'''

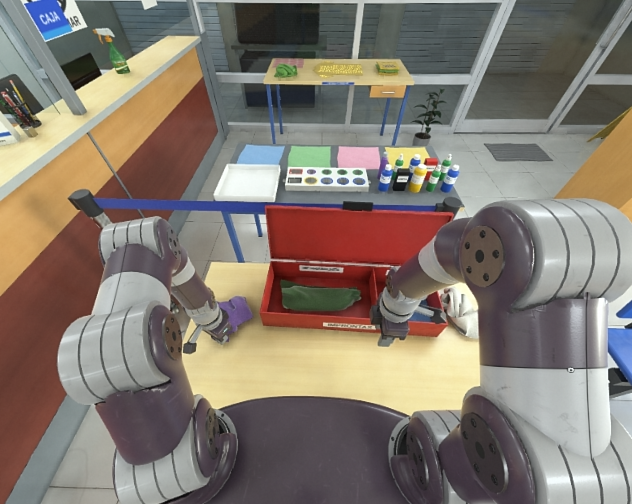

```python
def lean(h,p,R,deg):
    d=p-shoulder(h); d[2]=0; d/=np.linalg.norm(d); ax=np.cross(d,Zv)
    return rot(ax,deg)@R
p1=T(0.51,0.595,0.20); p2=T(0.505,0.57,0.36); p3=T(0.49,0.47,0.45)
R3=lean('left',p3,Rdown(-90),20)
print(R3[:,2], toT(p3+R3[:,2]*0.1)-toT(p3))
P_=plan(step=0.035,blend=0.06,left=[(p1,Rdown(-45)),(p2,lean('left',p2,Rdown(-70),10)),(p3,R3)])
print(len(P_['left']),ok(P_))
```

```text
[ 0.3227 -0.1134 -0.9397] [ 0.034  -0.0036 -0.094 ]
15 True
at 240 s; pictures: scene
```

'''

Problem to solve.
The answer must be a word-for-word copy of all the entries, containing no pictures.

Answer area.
```python
def lean(h,p,R,deg):
    d=p-shoulder(h); d[2]=0; d/=np.linalg.norm(d); ax=np.cross(d,Zv)
    return rot(ax,deg)@R
p1=T(0.51,0.595,0.20); p2=T(0.505,0.57,0.36); p3=T(0.49,0.47,0.45)
R3=lean('left',p3,Rdown(-90),20)
print(R3[:,2], toT(p3+R3[:,2]*0.1)-toT(p3))
P_=plan(step=0.035,blend=0.06,left=[(p1,Rdown(-45)),(p2,lean('left',p2,Rdown(-70),10)),(p3,R3)])
print(len(P_['left']),ok(P_))
```

```text
[ 0.3227 -0.1134 -0.9397] [ 0.034  -0.0036 -0.094 ]
15 True
at 240 s; pictures: scene
```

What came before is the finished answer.